In contrast, the U.S. FDA and the European Medicines Agency (EMA) allow trials to start with limited early data, permitting additional materials to be submitted during the trial.

In many cases, Phase 1 trials are greenlit by the FDA or EMA based on short-term toxicity data and early proof-of-concept in animal models.

The EMA even has a dedicated committee for advanced therapies, streamlining reviews for innovative modalities.

“Clinical plans that are readily accepted overseas often face repeated rejection in Korea, especially for biologics and gene therapies,” said a CEO from a biotech firm. “The MFDS delays approval under vague concerns about safety.”

Even when companies manage to go abroad, challenges remain.

Patient recruitment is difficult, and working with global CROs is costly and complex.

One executive noted that a CRO in the U.S. demanded 30 billion won ($21.6 million) to recruit just 40 patients.

“We had to relocate the trial to a third country to cut costs,” the CEO said.
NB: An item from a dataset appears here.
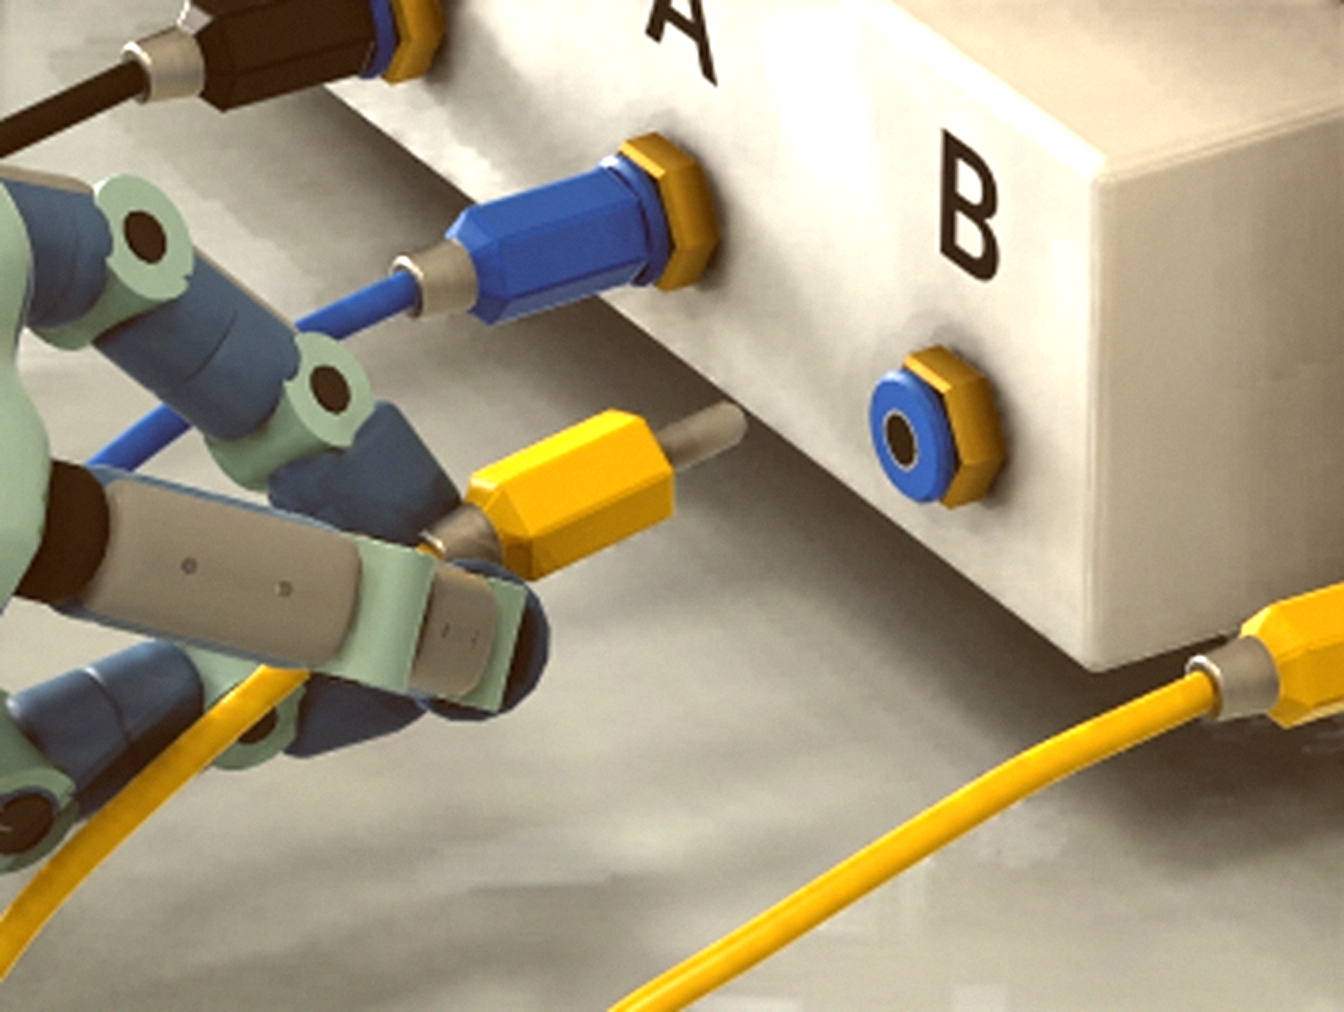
The lack of domestic data can also hinder technology licensing deals. “Foreign partners assume something must be wrong if there’s no Korean approval history,” he added.
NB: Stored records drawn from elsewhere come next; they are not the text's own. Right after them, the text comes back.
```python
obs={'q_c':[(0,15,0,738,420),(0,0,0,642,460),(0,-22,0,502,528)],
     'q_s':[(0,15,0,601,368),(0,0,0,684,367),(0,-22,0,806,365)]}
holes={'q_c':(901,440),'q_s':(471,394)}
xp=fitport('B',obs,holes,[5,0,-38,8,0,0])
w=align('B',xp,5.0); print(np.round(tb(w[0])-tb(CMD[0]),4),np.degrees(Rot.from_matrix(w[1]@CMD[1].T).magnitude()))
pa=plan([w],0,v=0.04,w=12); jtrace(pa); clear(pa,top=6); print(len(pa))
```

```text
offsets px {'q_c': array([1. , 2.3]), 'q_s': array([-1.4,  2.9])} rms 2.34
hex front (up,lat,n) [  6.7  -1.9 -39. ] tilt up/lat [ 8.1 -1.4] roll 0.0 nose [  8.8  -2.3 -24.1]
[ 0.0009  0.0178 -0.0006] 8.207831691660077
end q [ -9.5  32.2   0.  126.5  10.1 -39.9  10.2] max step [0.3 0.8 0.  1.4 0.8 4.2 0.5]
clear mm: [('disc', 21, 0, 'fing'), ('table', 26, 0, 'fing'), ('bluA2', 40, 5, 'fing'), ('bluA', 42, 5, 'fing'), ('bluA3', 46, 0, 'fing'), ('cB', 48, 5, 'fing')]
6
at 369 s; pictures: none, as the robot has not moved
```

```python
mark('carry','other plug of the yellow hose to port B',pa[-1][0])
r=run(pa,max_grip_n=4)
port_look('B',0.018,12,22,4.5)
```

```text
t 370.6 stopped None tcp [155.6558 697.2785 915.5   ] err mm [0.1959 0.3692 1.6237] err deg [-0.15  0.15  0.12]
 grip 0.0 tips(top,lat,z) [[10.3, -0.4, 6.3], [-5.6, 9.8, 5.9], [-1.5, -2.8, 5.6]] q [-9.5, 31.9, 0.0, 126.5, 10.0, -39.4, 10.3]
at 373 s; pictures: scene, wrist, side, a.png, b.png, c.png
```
The shift abroad is weakening Korea’s status as a global clinical trial hub.

According to the Korea National Enterprise for Clinical Trials (KoNECT), Korea ranked sixth in global clinical trial share in 2024, falling two spots from the previous year. Seoul, once the top city globally for clinical trial volume, has now been overtaken by Beijing in both share and absolute numbers.

Lee Seung-kyu, Vice Chairman of the Korea Biotechnology Industry Organization, warned, “We’re spending taxpayer money on drug development, yet Korean patients are the last to benefit because approvals happen abroad first.”

He criticized the MFDS for using the same review structure for both traditional drugs and cutting-edge therapies.

“We urgently need a dedicated division for cell and gene therapies, backed by new hires and specialized expertise,” he stressed. “Temporary task forces won‘t be enough—we need a permanent, well-staffed regulatory body to handle the future of medicine.”